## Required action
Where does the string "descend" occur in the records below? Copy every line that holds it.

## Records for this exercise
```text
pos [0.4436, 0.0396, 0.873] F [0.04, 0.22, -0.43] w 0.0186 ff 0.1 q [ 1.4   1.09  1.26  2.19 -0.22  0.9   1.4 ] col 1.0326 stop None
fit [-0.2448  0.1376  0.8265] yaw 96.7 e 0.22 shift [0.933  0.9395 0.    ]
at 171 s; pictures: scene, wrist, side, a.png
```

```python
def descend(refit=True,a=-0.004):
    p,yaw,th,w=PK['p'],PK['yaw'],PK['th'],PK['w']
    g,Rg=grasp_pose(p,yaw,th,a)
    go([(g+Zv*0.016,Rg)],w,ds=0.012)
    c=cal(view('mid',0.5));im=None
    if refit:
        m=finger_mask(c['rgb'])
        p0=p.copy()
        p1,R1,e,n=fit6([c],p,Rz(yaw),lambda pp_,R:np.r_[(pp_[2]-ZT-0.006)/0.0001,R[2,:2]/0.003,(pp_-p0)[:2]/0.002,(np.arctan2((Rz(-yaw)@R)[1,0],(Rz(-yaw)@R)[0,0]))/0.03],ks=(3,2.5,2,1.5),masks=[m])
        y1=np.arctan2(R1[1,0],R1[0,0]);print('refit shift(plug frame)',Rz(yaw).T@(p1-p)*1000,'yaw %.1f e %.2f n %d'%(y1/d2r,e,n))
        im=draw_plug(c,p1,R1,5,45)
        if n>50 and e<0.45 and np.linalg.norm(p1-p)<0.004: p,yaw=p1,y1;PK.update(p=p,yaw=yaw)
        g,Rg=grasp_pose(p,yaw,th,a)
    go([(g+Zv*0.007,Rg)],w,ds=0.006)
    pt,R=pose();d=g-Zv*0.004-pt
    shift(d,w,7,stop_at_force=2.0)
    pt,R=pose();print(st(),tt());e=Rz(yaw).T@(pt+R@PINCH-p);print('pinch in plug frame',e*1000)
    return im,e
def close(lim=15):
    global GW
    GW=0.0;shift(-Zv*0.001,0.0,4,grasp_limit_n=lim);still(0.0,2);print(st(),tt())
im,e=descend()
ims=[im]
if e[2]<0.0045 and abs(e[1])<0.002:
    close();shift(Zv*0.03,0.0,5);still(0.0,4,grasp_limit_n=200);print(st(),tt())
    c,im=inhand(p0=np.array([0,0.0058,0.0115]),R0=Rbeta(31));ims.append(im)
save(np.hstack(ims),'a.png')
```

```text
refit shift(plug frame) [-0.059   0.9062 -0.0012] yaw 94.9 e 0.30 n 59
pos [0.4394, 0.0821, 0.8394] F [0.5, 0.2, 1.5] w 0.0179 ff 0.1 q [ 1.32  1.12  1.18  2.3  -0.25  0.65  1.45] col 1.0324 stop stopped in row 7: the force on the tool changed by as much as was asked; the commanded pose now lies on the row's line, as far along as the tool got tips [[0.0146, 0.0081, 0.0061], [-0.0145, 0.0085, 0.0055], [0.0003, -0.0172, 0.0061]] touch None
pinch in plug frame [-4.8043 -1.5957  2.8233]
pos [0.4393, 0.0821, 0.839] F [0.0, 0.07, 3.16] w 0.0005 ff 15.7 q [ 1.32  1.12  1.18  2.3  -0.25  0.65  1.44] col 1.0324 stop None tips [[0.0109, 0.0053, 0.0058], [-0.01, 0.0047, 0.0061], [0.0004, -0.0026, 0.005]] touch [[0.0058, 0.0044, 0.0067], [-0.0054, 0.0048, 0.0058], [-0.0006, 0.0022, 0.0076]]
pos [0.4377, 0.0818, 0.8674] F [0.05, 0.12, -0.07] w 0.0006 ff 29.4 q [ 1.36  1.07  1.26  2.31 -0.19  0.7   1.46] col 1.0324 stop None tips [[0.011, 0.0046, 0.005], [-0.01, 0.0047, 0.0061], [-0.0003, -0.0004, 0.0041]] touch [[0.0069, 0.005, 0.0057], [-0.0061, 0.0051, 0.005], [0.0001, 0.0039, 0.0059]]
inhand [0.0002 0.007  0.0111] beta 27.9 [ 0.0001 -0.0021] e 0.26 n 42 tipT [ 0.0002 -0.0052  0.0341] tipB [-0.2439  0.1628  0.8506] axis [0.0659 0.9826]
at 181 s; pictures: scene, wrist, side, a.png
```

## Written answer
def descend(refit=True,a=-0.004):
im,e=descend()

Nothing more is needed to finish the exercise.